Нашел. Вот страница. На странице красовался жирно подчеркнутый заголовок: «Короткая жизнь». Далее следовало: «Величественная архитектоника, изысканная и оригинальная композиция; строение и стиль романа отчасти уравновешивают вялый сюжет и бесцветность персонажей». Не слишком вдохновляющая аннотация. Отчего же посредственный роман намертво врезался в память? Неужели только оттого, что, читая о Гертрудис, лежащей под ножом хирурга, он думал о точеных грудях Лукреции? Особенно хорошо дону Ригоберто запомнились начальные сцены. Рассказчик, посредственный клерк из крупного буэнос-айресского издательства по имени Хуан Мария Браусен, томится в своей обшарпанной квартирке, приходит в полное отчаяние от мысли, что его дражайшей супруге Гертрудис могут удалить грудь, краем уха слушает бессвязную болтовню соседки Кеки, то ли бывшей, то ли действительной проститутки, доносящуюся из-за фанерной перегородки, и заодно пытается сочинить киносценарий по просьбе своего друга и шефа Хулио Штейна. Затем следовала душераздирающая цитата: «Я с отвращением подумал о том, что мне придется лицезреть на месте ее груди свежий шрам, круглый и глубокий, сначала пунцовый или розовый, с тонкими следами от швов, который со временем побледнеет и превратится в тонкую полоску, как давний рубец на животе, по которому я любил проводить языком». И еще один эпизод, страшнее прежнего, в котором Браусен размышляет, как утешить изуродованную жену: «Я понял, что существует лишь один сколько-нибудь убедительный способ: открыто, при ярком свете склониться к искалеченной груди и целовать ее, доводя себя до подлинного исступления».

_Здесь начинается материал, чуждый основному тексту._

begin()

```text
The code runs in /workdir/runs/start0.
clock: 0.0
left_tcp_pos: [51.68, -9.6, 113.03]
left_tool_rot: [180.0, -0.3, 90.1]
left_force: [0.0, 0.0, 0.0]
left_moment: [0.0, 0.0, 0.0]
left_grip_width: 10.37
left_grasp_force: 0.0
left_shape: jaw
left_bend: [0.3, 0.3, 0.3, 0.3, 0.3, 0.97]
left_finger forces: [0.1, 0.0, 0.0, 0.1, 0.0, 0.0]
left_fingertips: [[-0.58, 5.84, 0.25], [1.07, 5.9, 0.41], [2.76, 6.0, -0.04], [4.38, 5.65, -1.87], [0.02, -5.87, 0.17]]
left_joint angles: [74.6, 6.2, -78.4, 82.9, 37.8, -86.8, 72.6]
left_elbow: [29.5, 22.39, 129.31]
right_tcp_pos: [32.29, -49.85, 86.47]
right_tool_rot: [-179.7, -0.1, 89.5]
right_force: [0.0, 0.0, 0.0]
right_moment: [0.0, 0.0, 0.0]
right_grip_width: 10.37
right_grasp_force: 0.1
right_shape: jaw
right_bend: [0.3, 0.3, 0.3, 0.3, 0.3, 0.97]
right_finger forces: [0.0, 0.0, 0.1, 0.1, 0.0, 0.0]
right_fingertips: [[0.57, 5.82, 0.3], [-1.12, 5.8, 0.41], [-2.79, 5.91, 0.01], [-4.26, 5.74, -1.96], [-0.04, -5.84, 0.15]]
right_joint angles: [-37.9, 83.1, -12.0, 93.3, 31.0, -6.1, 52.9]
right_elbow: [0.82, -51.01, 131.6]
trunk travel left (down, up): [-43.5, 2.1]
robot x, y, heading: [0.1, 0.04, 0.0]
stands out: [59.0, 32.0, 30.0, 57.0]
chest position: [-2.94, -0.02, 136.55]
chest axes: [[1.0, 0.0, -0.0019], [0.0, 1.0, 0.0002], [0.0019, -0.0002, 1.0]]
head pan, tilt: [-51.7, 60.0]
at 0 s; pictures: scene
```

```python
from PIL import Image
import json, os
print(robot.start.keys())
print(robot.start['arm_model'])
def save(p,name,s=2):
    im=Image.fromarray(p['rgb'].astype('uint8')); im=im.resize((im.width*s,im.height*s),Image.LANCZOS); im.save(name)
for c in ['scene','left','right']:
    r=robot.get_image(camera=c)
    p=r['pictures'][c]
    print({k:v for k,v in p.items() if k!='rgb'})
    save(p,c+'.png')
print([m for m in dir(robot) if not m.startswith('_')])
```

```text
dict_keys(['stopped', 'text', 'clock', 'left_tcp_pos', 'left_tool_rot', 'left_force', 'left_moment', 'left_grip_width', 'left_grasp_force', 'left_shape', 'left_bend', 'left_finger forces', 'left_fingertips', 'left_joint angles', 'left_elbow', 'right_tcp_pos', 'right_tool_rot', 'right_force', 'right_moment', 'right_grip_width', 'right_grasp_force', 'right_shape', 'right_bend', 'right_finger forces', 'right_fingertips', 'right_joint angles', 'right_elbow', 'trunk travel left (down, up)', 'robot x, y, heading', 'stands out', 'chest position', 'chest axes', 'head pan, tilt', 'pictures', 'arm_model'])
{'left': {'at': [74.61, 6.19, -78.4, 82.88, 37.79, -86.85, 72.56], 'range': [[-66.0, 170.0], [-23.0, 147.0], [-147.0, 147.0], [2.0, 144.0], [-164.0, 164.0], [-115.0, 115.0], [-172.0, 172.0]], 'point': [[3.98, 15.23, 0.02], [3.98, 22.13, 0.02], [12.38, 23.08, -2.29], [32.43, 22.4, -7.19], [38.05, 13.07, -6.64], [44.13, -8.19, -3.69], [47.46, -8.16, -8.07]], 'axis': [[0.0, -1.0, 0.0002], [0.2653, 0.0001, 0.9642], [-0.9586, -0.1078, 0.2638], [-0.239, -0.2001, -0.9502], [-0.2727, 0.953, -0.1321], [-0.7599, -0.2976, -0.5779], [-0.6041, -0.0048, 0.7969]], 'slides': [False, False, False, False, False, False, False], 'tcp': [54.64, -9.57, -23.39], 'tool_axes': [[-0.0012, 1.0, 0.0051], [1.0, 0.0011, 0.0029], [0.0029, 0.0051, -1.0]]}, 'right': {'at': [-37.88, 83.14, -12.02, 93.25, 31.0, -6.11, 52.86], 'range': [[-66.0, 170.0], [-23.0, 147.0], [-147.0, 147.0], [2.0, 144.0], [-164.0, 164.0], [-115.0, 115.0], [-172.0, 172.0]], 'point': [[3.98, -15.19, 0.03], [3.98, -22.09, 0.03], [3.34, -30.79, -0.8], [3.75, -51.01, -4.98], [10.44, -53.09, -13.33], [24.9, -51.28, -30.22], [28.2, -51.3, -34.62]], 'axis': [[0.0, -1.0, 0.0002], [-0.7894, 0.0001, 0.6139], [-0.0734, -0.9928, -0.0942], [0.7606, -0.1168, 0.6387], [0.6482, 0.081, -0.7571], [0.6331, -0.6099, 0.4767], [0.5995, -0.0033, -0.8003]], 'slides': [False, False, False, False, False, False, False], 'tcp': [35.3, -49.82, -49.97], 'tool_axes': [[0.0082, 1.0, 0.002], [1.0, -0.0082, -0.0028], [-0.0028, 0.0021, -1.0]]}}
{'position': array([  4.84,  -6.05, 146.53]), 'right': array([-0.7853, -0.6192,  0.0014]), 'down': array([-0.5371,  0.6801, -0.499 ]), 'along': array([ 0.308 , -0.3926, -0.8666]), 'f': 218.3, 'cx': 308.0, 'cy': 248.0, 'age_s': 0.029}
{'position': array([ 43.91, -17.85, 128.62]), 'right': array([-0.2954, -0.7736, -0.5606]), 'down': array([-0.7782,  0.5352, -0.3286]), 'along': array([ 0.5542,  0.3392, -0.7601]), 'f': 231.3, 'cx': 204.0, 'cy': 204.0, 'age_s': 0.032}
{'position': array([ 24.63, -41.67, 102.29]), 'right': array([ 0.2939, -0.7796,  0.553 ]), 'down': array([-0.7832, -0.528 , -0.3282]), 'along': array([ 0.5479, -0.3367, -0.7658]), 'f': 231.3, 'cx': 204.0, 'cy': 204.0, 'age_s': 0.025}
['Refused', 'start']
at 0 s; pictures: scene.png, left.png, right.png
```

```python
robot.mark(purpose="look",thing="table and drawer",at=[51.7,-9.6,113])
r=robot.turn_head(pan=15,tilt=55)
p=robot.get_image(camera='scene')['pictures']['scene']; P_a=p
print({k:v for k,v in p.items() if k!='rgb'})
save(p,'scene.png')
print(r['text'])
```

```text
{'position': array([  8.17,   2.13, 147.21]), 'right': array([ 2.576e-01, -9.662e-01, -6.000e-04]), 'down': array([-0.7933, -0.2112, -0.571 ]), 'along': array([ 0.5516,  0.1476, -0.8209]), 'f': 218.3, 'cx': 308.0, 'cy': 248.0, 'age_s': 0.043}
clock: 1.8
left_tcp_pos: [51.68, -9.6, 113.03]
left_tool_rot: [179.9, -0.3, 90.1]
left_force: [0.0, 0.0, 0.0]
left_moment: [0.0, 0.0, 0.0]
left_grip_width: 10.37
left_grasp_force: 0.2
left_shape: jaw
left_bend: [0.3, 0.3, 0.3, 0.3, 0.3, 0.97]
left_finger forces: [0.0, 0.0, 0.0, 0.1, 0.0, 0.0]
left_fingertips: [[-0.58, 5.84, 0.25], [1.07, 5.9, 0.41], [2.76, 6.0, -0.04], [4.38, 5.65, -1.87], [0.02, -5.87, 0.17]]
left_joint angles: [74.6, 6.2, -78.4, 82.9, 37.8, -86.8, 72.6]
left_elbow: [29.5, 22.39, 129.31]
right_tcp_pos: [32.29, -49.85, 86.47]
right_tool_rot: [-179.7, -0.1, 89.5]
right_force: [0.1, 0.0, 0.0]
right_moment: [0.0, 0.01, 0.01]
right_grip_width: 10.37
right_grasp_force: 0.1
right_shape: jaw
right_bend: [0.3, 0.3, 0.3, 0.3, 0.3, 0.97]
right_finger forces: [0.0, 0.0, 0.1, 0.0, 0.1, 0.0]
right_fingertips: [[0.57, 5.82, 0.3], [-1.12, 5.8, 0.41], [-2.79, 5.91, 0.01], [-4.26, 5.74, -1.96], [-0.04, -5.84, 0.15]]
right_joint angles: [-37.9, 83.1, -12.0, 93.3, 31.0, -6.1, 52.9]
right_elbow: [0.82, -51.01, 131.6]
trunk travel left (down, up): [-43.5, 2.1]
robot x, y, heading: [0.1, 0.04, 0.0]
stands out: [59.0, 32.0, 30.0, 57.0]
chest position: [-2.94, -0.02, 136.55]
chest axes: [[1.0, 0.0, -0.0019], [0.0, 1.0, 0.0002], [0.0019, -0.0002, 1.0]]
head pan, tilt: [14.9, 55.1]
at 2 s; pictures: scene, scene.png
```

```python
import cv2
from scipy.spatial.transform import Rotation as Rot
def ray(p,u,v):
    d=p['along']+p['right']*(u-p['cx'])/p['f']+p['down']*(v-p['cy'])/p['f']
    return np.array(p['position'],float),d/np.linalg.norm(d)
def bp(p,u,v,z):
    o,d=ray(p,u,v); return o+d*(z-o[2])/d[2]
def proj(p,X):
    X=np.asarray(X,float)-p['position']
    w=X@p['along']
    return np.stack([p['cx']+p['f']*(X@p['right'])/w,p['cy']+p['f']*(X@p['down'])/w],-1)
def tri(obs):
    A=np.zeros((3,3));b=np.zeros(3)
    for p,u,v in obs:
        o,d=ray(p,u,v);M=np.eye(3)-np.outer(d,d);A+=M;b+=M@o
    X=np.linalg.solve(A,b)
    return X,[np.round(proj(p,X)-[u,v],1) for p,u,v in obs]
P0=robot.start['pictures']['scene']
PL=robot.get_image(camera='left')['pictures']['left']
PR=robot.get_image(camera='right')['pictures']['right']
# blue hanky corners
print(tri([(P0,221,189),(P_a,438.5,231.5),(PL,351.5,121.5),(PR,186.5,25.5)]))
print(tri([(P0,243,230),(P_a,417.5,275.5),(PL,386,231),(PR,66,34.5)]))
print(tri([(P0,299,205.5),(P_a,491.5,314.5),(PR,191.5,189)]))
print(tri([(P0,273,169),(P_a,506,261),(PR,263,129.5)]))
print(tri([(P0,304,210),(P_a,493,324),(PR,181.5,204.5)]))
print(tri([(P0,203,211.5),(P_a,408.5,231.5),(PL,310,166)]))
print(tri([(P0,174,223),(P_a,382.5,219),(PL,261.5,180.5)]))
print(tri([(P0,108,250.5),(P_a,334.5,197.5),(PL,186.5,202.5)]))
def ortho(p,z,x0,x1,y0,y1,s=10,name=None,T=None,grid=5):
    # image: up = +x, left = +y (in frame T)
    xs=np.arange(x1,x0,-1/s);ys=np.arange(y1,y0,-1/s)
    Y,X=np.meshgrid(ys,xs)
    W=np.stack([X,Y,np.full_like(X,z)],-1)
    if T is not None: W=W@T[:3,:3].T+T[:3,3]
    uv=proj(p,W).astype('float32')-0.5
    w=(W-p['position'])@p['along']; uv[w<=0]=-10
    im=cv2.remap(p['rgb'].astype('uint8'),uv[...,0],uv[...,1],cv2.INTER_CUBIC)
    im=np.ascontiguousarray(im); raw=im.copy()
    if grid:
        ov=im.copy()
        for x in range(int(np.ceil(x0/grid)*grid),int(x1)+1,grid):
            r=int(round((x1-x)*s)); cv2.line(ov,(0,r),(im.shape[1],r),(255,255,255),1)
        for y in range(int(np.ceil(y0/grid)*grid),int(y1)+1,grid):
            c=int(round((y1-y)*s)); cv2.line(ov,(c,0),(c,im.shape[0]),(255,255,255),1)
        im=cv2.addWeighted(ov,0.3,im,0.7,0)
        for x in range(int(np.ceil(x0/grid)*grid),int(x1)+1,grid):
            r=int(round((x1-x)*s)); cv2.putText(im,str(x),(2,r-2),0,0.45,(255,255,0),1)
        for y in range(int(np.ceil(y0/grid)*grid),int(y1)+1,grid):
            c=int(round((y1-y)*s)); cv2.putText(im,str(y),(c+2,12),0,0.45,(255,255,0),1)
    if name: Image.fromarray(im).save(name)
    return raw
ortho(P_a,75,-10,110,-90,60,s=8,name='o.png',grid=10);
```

«Написать такие слова, от которых и через десять лет волосы встают дыбом, мог только настоящий писатель», – подумал дон Ригоберто. Он представил себе Лукрецию обнаженной, в постели, представил едва различимый рубец на месте, где совсем недавно вздымалась теплая нежная плоть, вообразил, как с преувеличенным рвением целует шрам, имитируя навсегда угасшее влечение, как любимая гладит его по волосам, – с благодарностью? с жалостью? – давая понять, что нужно остановиться. К чему лгать? Для чего им, воплотившим в жизнь самые дерзкие мечты друг друга, притворяться, если оба знают, что страсть ушла навсегда. Будь проклят Онетти!
– Ты просто остолбенеешь! – Донья Лукреция издала гортанный смешок, словно оперная дива, которая прочищает горло перед выходом на сцену. – Я сама остолбенела, когда услышала. А когда увидела – тем более. Говорю тебе, остолбенеешь!
– Знаменитый бюст госпожи алжирского посла? – поразился дон Ригоберто. – Искусственный?
– Жены господина алжирского посла, – поправила донья Лукреция. – Не притворяйся, ты прекрасно понимаешь, о ком идет речь. На обеде во французском посольстве ты весь вечер глаз с нее не сводил.
– Но у нее и вправду великолепный бюст, – возразил дон Ригоберто, слегка краснея. И с удвоенным рвением принялся ласкать груди жены: – Но не такой, как у тебя.